Like, say you're debating whether or not to go for the Oracle. To keep things simple, I'll assume that no one else is competing for it, and that you're going to use it to pick up Metal Casting. My intuition is that, for industrious leaders, that's usually a strong play, but for leaders who aren't industrious it's usually not worth it. But I'll check if the math agrees.

Getting the Oracle requires meditation (79 beakers), priesthood (59 beakers), and 100 hammers. I won't count mysticism since you'll probably need that anyway and you might have started with it. The reward is metal casting- 450 beakers for free. This is with standard/monarch/quick speed settings. I suppose we should also discount the 1.2 prerequisite bonus, so you only need to research (79+59)/1.2=115 beakers. Those aren't totally wasted, since you would have needed meditation and priesthood eventually anyway, but probably not for a very long time.

Total (nominal) cost: 115 beakers, 100 hammers.

The 115 beakers would be devalued by inflation over the time you spend researching them. However, the same is true for anything else you research also, so it's the same cost as anything else (bronze working, for example, is almost the same). Same goes for the 100 hammers.

However, chances are you wouldn't have researched metal casting so early, so you have to discount those 450 beakers. You'd need to estimate what turn you would have normally researched it on. If you assume that 20h = 1 hpt (I think that underestimates early game hammers, but nevermind), then an 80h forge is worth 4 hpt, and is therefore a good investment for cities making more than 16 base hpt. Even counting slavery, there aren't many cities like that early in the game.

(since this is getting really complicated, I'm going to ignore all the other benefits like the Colossus, triremes, happiness, Prophet points, etc. and just focus only on the hammer benefits of early forges).

Let's say that, when we first finish the Oracle, there aren't any cities where it's worth building a forge. But 20 turns later you build 2- one in the capital making 24hpt, and 1 in another city making 20 hpt. So that's a total of 3hpt "profit" from the forges, which we'd say is worth 60 regular hammers. But that came 20 turns after the Oracle was finished, so it gets discounted by half, to be worth only 30 hammers at the time the Oracle was built.

So, in hammers, you've traded 100 hammers for 30 hammers. Not a good trade.
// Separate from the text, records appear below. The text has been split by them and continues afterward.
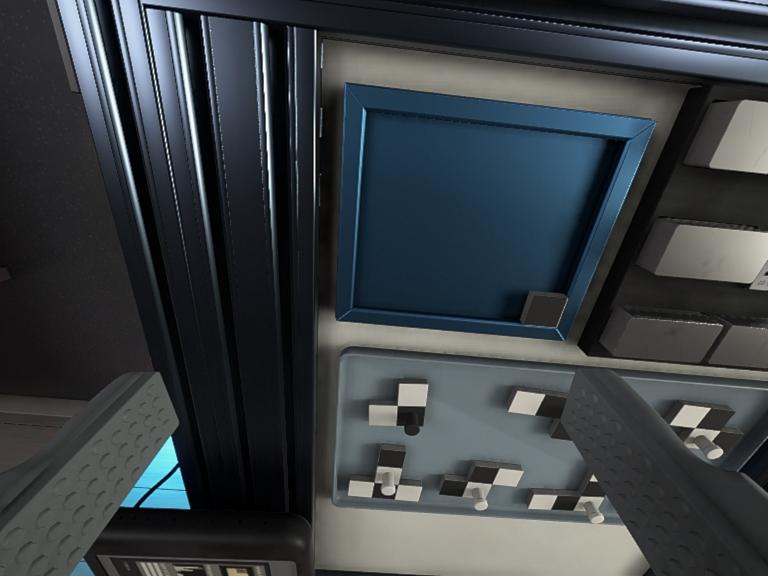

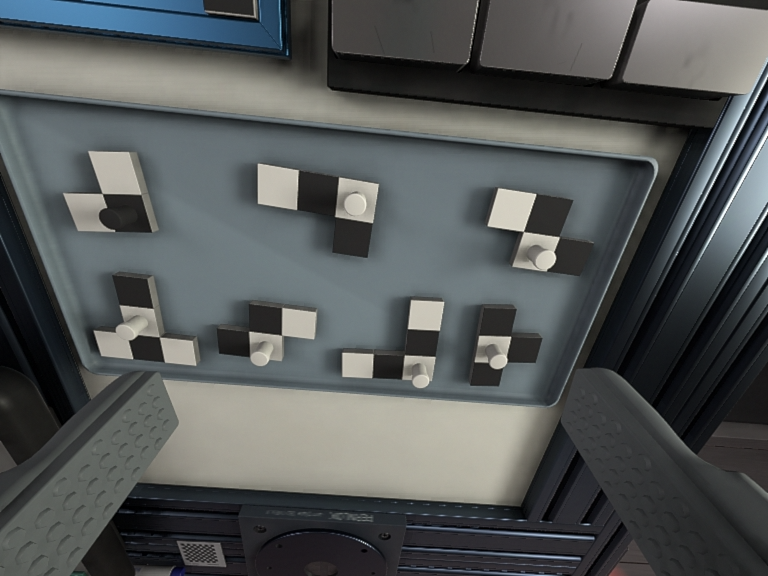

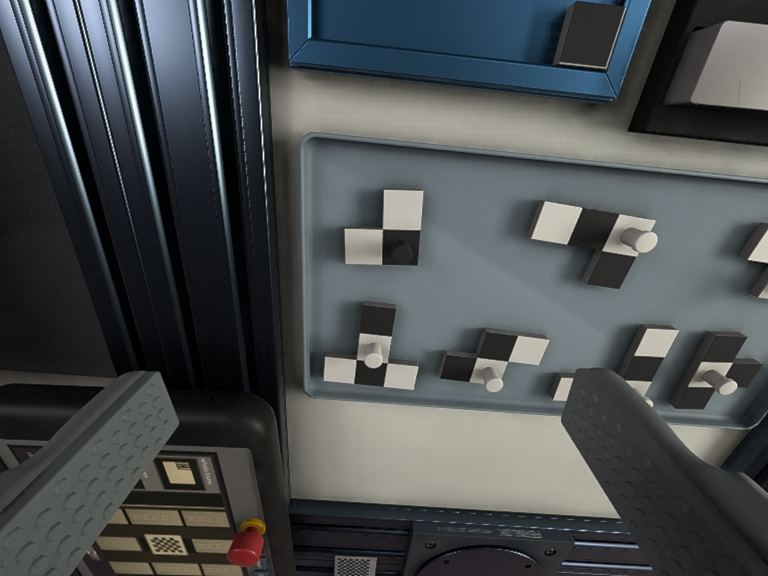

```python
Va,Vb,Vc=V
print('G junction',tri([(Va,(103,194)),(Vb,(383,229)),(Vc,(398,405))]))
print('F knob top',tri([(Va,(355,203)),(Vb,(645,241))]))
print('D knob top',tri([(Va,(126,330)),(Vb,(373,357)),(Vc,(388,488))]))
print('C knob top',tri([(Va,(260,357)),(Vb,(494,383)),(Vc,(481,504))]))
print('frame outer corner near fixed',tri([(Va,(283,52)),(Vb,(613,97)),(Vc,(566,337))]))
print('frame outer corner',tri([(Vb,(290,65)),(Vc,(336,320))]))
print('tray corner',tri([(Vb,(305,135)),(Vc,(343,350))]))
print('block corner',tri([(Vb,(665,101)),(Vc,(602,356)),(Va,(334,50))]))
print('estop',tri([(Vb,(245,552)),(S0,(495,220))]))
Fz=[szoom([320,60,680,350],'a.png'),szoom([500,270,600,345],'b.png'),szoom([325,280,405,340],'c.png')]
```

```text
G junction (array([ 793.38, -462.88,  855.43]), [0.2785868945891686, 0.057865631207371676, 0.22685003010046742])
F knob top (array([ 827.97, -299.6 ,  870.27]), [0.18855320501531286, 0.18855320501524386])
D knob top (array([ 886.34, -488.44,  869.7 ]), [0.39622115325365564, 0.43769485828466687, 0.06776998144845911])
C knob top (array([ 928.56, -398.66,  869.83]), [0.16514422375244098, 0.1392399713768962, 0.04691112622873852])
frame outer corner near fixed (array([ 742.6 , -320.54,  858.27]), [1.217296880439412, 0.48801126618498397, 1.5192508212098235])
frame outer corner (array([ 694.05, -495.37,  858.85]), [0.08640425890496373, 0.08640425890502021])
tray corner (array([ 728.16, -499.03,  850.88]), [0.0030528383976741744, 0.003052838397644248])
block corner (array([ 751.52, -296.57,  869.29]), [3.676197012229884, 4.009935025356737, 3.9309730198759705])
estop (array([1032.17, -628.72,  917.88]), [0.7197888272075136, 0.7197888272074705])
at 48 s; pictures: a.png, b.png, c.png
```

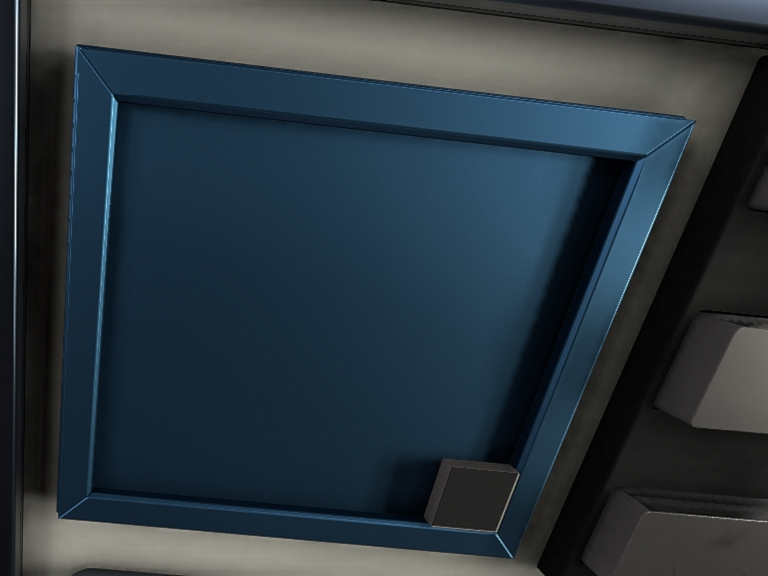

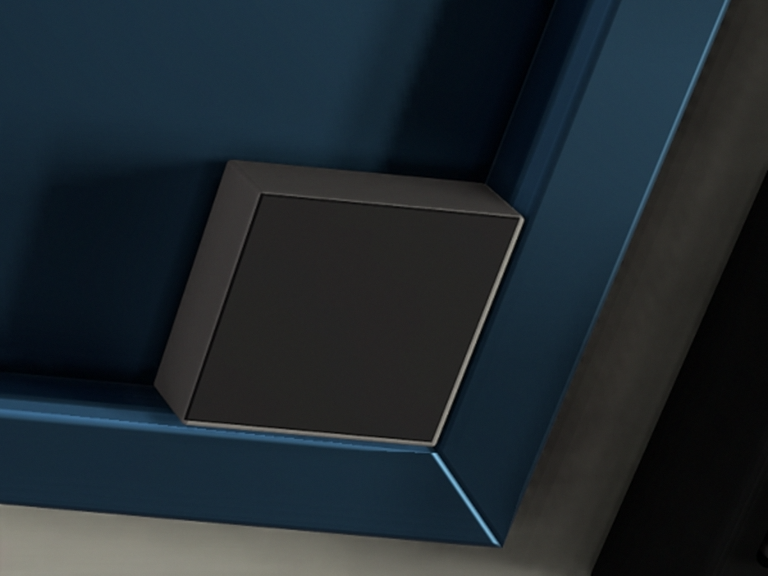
Let's say that you would have normally researched Metal Casting 20 turns after the date you got the oracle. So that would make it worth, equivalently, 225 beakers. Minus the 115 you invested in priesthood and meditation, gives 110 beakers profit.

So in this situation, building the Oracle gives a very rough equivalent of +110 beakers, -70 hammers. Using Seven's points system that comes to -20 points, for a net loss. So roughly speaking the math agrees with my intuition that it's not a great deal for non-industrious leaders, especially compared to the benefits of getting earlier math and an extra settler.

On the other hand, for an industrious leader, things change quite a bit. Now the Oracle is 67 hammers, and forges cost only 40 base hammers. So the profit from the early forges is 70 hammers, and metal casting would probably be worth more as well since you'd want to research it earlier. But even without that, you're getting +3 hammers, +110 beakers, or +345 points.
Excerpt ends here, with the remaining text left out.